TERAPIE INTENSIVE INTASATE. La situazione dei posti letto in Campania, secondo il governatore della Campania, Vincenzo De Luca, è «pesante». «La programmazione ci consente ancora di reggere - dice su Facebook - ma con questi numeri non c'è nessun sistema ospedaliero al mondo in grado di reggere l'onda d'urto». «Oggi reggiamo grazie al sacrificio di migliaia di medici e personale sanitario ma nel giro di pochi giorni rischiamo di avere le terapie intensive intasate», ha aggiunto. 
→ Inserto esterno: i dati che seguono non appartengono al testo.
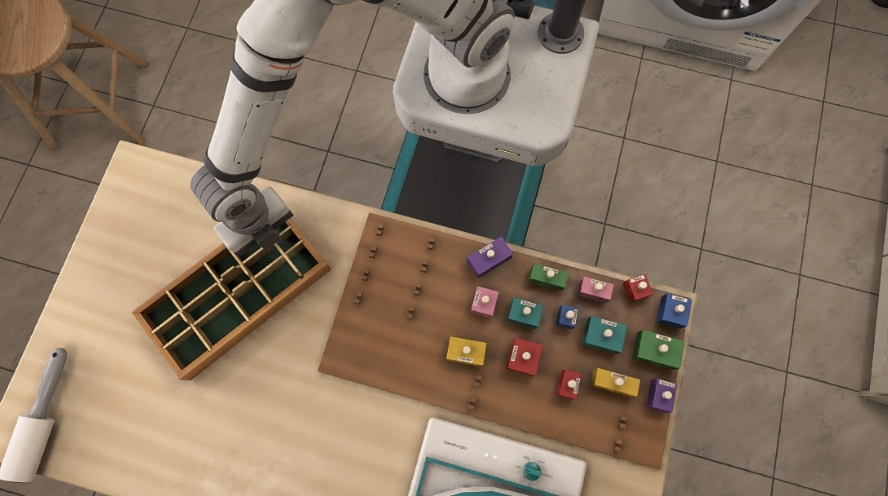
SCUOLE. «Le scuole naturalmente restano chiuse, le ultime cose da chiudere sono gli ospedali. Ho sentito affermazioni stupide e irresponsabili» ha detto De Luca. «È stupido, da irresponsabili dire che le scuole vanno chiuse per ultimo». «Di fronte ad un aumento di contagi come quello che abbiamo registrato tra docenti e alunni, l'unica risposta che la ragione può dare è quella di evitare che il contagio si diffonda. La priorità non sono gli ideologismi ma bloccare i contagi. Le decisioni non si prendono in astratto ma sulla base dei numeri» ha aggiunto De Luca.
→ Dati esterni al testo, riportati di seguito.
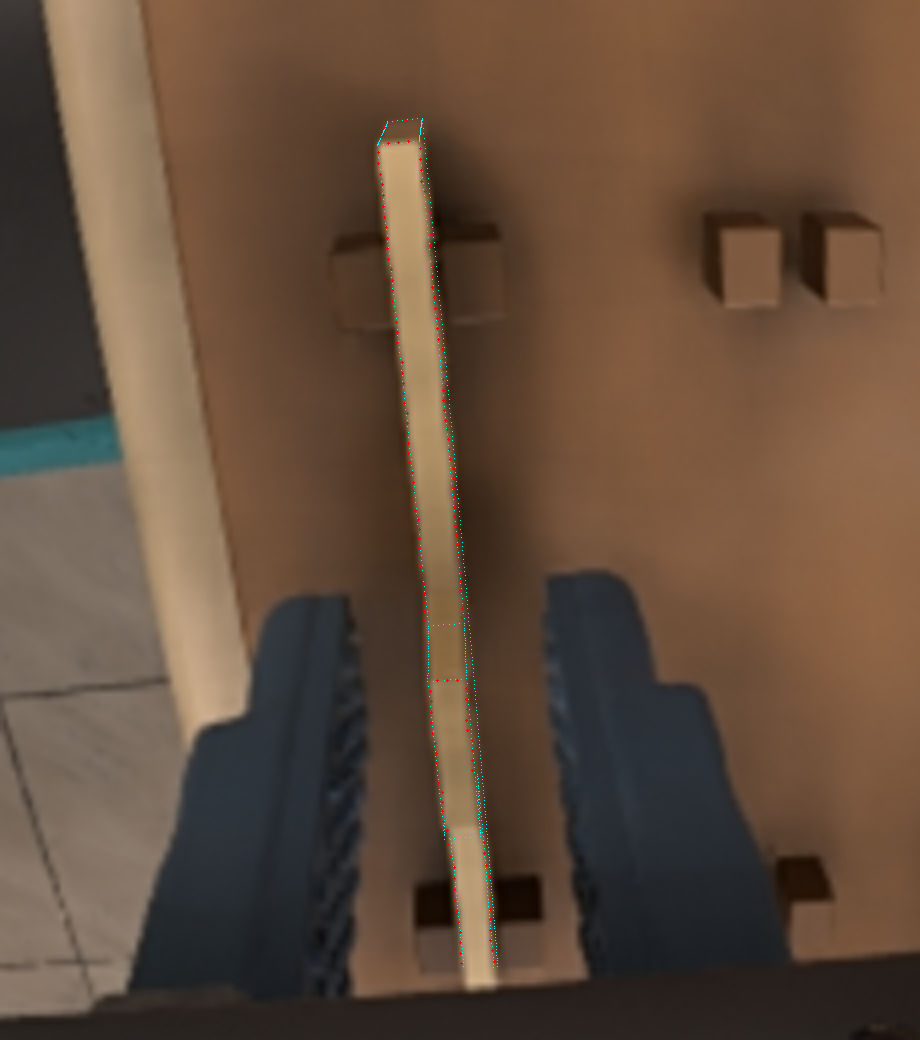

«VALUTAZIONE CON L'UNITà DI CRISI». «Con questi dati le scuole non si aprono. Domani si deciderà dopo una valutazione con l'unità di crisi». Tra prima e dopo l'apertura delle scuole, «nella popolazione generale c'è stato un aumento di 3 volte del contagio, nella fascia tra 0 e 18 anni l'aumento è stato di 9 volte». «Siamo passati nella fascia 0-5 anni da 88 positivi prima del 24 settembre a 402 positivi a dopo l'apertura - ha spiegato - nella fascia tra 6 ai 10 anni prima 57 contagi, dopo l'apertura 476 contagi, nella fascia 11-14 anni prima 49 contagi, dopo 479 contagi. Nella fascia 15-18, prima dell'apertura 82 contagi e dopo, 558 contagi. Quale genitore degno di questo nome manderebbe i figli a scuola con queste cifre?».